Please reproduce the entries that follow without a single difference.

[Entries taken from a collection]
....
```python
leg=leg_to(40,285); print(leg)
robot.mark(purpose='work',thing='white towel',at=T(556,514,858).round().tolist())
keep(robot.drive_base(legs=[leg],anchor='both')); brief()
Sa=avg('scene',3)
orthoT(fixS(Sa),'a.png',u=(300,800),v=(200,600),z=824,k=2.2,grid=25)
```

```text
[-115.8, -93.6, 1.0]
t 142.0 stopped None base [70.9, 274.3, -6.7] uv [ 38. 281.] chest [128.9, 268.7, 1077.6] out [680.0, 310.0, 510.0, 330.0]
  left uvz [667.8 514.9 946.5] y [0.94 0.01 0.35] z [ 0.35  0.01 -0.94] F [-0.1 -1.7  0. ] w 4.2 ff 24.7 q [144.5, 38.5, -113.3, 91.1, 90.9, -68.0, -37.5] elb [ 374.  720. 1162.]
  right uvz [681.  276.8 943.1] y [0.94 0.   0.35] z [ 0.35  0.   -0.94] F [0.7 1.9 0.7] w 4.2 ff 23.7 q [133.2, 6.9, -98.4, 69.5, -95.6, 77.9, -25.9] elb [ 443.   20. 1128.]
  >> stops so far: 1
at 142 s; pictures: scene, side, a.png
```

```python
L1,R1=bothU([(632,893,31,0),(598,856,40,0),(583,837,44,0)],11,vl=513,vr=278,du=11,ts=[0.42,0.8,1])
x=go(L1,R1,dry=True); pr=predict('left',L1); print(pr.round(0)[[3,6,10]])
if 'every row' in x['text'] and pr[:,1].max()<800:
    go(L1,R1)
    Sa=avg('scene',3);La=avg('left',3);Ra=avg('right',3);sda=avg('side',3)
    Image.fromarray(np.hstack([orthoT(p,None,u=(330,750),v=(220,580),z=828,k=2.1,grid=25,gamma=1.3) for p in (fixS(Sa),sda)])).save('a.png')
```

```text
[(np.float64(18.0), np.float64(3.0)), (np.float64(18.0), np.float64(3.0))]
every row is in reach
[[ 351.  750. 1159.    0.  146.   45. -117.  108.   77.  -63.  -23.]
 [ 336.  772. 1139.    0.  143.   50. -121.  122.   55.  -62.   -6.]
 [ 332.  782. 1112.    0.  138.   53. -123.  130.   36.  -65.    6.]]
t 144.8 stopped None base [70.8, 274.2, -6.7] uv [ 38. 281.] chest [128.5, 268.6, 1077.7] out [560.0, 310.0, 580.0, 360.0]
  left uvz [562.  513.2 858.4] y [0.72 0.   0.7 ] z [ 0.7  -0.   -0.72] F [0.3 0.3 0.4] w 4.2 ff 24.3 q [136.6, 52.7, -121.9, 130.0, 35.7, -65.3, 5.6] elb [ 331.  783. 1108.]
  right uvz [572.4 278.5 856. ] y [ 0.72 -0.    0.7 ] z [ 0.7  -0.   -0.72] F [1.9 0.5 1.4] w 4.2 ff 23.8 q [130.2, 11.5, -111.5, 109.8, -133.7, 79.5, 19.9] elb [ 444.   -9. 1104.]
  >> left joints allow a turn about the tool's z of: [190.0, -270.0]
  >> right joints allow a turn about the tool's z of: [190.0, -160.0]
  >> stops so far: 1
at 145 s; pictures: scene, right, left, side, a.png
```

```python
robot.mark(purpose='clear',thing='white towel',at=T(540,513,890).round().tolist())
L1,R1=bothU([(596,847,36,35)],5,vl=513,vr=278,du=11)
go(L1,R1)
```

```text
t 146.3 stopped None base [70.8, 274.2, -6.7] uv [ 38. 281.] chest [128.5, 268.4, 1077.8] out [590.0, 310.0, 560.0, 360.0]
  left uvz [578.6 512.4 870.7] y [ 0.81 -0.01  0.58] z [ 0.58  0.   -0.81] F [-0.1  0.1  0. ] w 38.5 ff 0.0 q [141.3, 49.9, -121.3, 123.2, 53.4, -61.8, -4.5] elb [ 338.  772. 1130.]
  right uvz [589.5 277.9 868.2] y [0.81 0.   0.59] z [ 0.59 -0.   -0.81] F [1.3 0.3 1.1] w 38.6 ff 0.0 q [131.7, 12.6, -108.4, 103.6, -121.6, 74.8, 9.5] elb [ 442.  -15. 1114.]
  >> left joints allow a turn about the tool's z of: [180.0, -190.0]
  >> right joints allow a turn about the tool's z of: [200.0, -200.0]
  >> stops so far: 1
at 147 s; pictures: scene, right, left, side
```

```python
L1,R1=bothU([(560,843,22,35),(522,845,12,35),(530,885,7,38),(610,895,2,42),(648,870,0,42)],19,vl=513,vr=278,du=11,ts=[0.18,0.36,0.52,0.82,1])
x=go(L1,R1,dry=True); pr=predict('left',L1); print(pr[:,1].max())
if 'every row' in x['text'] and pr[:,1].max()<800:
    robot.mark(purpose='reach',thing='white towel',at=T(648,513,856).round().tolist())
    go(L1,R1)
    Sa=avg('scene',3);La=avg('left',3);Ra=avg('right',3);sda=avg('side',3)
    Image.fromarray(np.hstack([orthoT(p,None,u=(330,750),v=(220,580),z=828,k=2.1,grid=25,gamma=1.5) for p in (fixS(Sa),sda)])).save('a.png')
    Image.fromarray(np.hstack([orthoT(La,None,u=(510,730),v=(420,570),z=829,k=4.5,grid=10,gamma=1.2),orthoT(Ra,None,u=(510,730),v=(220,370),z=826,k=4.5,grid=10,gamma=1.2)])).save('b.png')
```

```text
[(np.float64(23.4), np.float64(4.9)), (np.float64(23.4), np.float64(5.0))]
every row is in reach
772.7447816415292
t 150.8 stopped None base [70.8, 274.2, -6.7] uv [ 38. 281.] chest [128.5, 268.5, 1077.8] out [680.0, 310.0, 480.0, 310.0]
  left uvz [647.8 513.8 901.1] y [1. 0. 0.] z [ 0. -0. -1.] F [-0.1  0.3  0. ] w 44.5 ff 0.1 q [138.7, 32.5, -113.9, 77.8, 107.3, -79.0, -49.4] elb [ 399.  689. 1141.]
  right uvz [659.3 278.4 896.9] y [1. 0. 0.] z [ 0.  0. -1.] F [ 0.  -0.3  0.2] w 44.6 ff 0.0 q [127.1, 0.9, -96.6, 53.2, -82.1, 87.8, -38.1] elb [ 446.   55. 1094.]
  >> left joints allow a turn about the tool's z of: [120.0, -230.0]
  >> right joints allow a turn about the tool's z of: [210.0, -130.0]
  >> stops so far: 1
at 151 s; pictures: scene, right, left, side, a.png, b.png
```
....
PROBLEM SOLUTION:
```python
leg=leg_to(40,285); print(leg)
robot.mark(purpose='work',thing='white towel',at=T(556,514,858).round().tolist())
keep(robot.drive_base(legs=[leg],anchor='both')); brief()
Sa=avg('scene',3)
orthoT(fixS(Sa),'a.png',u=(300,800),v=(200,600),z=824,k=2.2,grid=25)
```

```text
[-115.8, -93.6, 1.0]
t 142.0 stopped None base [70.9, 274.3, -6.7] uv [ 38. 281.] chest [128.9, 268.7, 1077.6] out [680.0, 310.0, 510.0, 330.0]
  left uvz [667.8 514.9 946.5] y [0.94 0.01 0.35] z [ 0.35  0.01 -0.94] F [-0.1 -1.7  0. ] w 4.2 ff 24.7 q [144.5, 38.5, -113.3, 91.1, 90.9, -68.0, -37.5] elb [ 374.  720. 1162.]
  right uvz [681.  276.8 943.1] y [0.94 0.   0.35] z [ 0.35  0.   -0.94] F [0.7 1.9 0.7] w 4.2 ff 23.7 q [133.2, 6.9, -98.4, 69.5, -95.6, 77.9, -25.9] elb [ 443.   20. 1128.]
  >> stops so far: 1
at 142 s; pictures: scene, side, a.png
```

```python
L1,R1=bothU([(632,893,31,0),(598,856,40,0),(583,837,44,0)],11,vl=513,vr=278,du=11,ts=[0.42,0.8,1])
x=go(L1,R1,dry=True); pr=predict('left',L1); print(pr.round(0)[[3,6,10]])
if 'every row' in x['text'] and pr[:,1].max()<800:
    go(L1,R1)
    Sa=avg('scene',3);La=avg('left',3);Ra=avg('right',3);sda=avg('side',3)
    Image.fromarray(np.hstack([orthoT(p,None,u=(330,750),v=(220,580),z=828,k=2.1,grid=25,gamma=1.3) for p in (fixS(Sa),sda)])).save('a.png')
```

```text
[(np.float64(18.0), np.float64(3.0)), (np.float64(18.0), np.float64(3.0))]
every row is in reach
[[ 351.  750. 1159.    0.  146.   45. -117.  108.   77.  -63.  -23.]
 [ 336.  772. 1139.    0.  143.   50. -121.  122.   55.  -62.   -6.]
 [ 332.  782. 1112.    0.  138.   53. -123.  130.   36.  -65.    6.]]
t 144.8 stopped None base [70.8, 274.2, -6.7] uv [ 38. 281.] chest [128.5, 268.6, 1077.7] out [560.0, 310.0, 580.0, 360.0]
  left uvz [562.  513.2 858.4] y [0.72 0.   0.7 ] z [ 0.7  -0.   -0.72] F [0.3 0.3 0.4] w 4.2 ff 24.3 q [136.6, 52.7, -121.9, 130.0, 35.7, -65.3, 5.6] elb [ 331.  783. 1108.]
  right uvz [572.4 278.5 856. ] y [ 0.72 -0.    0.7 ] z [ 0.7  -0.   -0.72] F [1.9 0.5 1.4] w 4.2 ff 23.8 q [130.2, 11.5, -111.5, 109.8, -133.7, 79.5, 19.9] elb [ 444.   -9. 1104.]
  >> left joints allow a turn about the tool's z of: [190.0, -270.0]
  >> right joints allow a turn about the tool's z of: [190.0, -160.0]
  >> stops so far: 1
at 145 s; pictures: scene, right, left, side, a.png
```

```python
robot.mark(purpose='clear',thing='white towel',at=T(540,513,890).round().tolist())
L1,R1=bothU([(596,847,36,35)],5,vl=513,vr=278,du=11)
go(L1,R1)
```

```text
t 146.3 stopped None base [70.8, 274.2, -6.7] uv [ 38. 281.] chest [128.5, 268.4, 1077.8] out [590.0, 310.0, 560.0, 360.0]
  left uvz [578.6 512.4 870.7] y [ 0.81 -0.01  0.58] z [ 0.58  0.   -0.81] F [-0.1  0.1  0. ] w 38.5 ff 0.0 q [141.3, 49.9, -121.3, 123.2, 53.4, -61.8, -4.5] elb [ 338.  772. 1130.]
  right uvz [589.5 277.9 868.2] y [0.81 0.   0.59] z [ 0.59 -0.   -0.81] F [1.3 0.3 1.1] w 38.6 ff 0.0 q [131.7, 12.6, -108.4, 103.6, -121.6, 74.8, 9.5] elb [ 442.  -15. 1114.]
  >> left joints allow a turn about the tool's z of: [180.0, -190.0]
  >> right joints allow a turn about the tool's z of: [200.0, -200.0]
  >> stops so far: 1
at 147 s; pictures: scene, right, left, side
```

```python
L1,R1=bothU([(560,843,22,35),(522,845,12,35),(530,885,7,38),(610,895,2,42),(648,870,0,42)],19,vl=513,vr=278,du=11,ts=[0.18,0.36,0.52,0.82,1])
x=go(L1,R1,dry=True); pr=predict('left',L1); print(pr[:,1].max())
if 'every row' in x['text'] and pr[:,1].max()<800:
    robot.mark(purpose='reach',thing='white towel',at=T(648,513,856).round().tolist())
    go(L1,R1)
    Sa=avg('scene',3);La=avg('left',3);Ra=avg('right',3);sda=avg('side',3)
    Image.fromarray(np.hstack([orthoT(p,None,u=(330,750),v=(220,580),z=828,k=2.1,grid=25,gamma=1.5) for p in (fixS(Sa),sda)])).save('a.png')
    Image.fromarray(np.hstack([orthoT(La,None,u=(510,730),v=(420,570),z=829,k=4.5,grid=10,gamma=1.2),orthoT(Ra,None,u=(510,730),v=(220,370),z=826,k=4.5,grid=10,gamma=1.2)])).save('b.png')
```

```text
[(np.float64(23.4), np.float64(4.9)), (np.float64(23.4), np.float64(5.0))]
every row is in reach
772.7447816415292
t 150.8 stopped None base [70.8, 274.2, -6.7] uv [ 38. 281.] chest [128.5, 268.5, 1077.8] out [680.0, 310.0, 480.0, 310.0]
  left uvz [647.8 513.8 901.1] y [1. 0. 0.] z [ 0. -0. -1.] F [-0.1  0.3  0. ] w 44.5 ff 0.1 q [138.7, 32.5, -113.9, 77.8, 107.3, -79.0, -49.4] elb [ 399.  689. 1141.]
  right uvz [659.3 278.4 896.9] y [1. 0. 0.] z [ 0.  0. -1.] F [ 0.  -0.3  0.2] w 44.6 ff 0.0 q [127.1, 0.9, -96.6, 53.2, -82.1, 87.8, -38.1] elb [ 446.   55. 1094.]
  >> left joints allow a turn about the tool's z of: [120.0, -230.0]
  >> right joints allow a turn about the tool's z of: [210.0, -130.0]
  >> stops so far: 1
at 151 s; pictures: scene, right, left, side, a.png, b.png
```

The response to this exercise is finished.